Önümüzdeki 12 Haziran’da gerçekleşecek olan milletvekili genel seçimleri münasebetiyle, doğal olarak kamuoyunda yoğun bir hareketlilik var.
Tabiri caiz ise, meclise girmek amacıyla asillerden vekâlet almaya niyetlenenlerin harman zamanıdır; 12 Haziran tarihi.
Aday adayların tümü “Acaba bu harmandan ne kadar yararlanabilirim”in hesabını-kitabını yapmaya koyuldular.
Adayların belirlenmesi amacıyla oluşan uzun soluklu süreçte, elbette belli kıstasların aşılması gerekiyor.
Bilindiği üzere sürecin ilk aşamasında; yerelde temayül yoklamaları var.
Dolayısıyla, geçtiğimiz hafta Pazar günü Adıyaman’da, Ak Parti’nin temayül yoklaması yoğun bir katılımla gerçekleşti.

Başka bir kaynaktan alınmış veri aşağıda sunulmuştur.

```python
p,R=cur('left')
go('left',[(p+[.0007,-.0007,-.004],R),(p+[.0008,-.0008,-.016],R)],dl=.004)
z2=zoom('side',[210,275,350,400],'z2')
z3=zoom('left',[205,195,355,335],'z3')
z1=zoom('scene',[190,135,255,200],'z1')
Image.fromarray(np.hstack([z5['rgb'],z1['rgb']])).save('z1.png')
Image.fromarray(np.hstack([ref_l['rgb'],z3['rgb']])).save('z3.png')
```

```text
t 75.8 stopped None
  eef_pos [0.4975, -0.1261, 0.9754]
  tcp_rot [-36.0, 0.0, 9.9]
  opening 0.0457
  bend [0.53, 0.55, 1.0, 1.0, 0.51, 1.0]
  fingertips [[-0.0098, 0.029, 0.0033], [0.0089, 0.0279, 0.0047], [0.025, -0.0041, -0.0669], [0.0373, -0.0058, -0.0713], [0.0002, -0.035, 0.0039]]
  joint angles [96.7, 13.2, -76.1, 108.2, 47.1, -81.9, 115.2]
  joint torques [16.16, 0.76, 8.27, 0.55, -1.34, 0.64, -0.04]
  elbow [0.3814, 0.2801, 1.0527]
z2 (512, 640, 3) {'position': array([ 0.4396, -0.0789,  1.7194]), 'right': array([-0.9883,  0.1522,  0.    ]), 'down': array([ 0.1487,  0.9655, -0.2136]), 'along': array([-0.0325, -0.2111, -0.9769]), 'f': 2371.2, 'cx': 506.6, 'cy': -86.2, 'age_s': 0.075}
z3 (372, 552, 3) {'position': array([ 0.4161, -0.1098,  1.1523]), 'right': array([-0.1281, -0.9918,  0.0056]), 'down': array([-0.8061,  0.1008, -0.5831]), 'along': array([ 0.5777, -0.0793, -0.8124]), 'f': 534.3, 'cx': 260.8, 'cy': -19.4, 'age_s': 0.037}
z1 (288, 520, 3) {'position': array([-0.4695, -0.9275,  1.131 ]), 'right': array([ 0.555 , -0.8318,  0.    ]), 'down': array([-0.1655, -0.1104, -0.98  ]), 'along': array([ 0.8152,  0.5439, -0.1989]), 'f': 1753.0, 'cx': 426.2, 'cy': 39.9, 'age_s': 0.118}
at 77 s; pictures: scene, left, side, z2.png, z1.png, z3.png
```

Sandıkların açılmasıyla birlikte hangi aday adayın kaç oy aldığı ve kaçıncı sırada yer aldığı genel merkezden önce yereldeki kamuoyu tarafından bilindi.
Söz konusu gelişmeye demokrasi gözlüğüyle bakıldığında, sandıkların yerelde açılmış olması fevkalade olumlu bir durum.
Ancak çok iyi biliyoruz ki, temayül yoklamaları; aday belirleme sürecinde aşılması gereken birçok kriterin ilk aşaması olduğu için fazlada önemli değil.
Nedenine gelince; temayül sıralamasında ilk beşe girenler, adayların listesi belirginleştiğinde belki sıralamaya bile girmeyebilirler.
Temayülün kesin ve somut bir yanı olmaması münasebetiyle, sandıkların parti genel merkezine varmadan yerelde açılmış olması; Ak Parti’yi yıpratabilir.
Örneğin; temayülde ilk sıralarda yer alan isimler, aday olamadıklarını anladıkları andan itibaren çevresindekilerle birlikte partiye küserek, köşelerine çekilebilirler. Hatta ayrılmaları bile söz konusu olabilir.
Malum olumsuzlukların yaşanmaması bakımından sandıkların açılmadan parti genel merkezine gönderilmesi en akılcı yöntem olurdu.
Zaten geçmişe doğru yolculuk yaptığımızda da, sürecin bu şekilde işlendiğini görmekteyiz.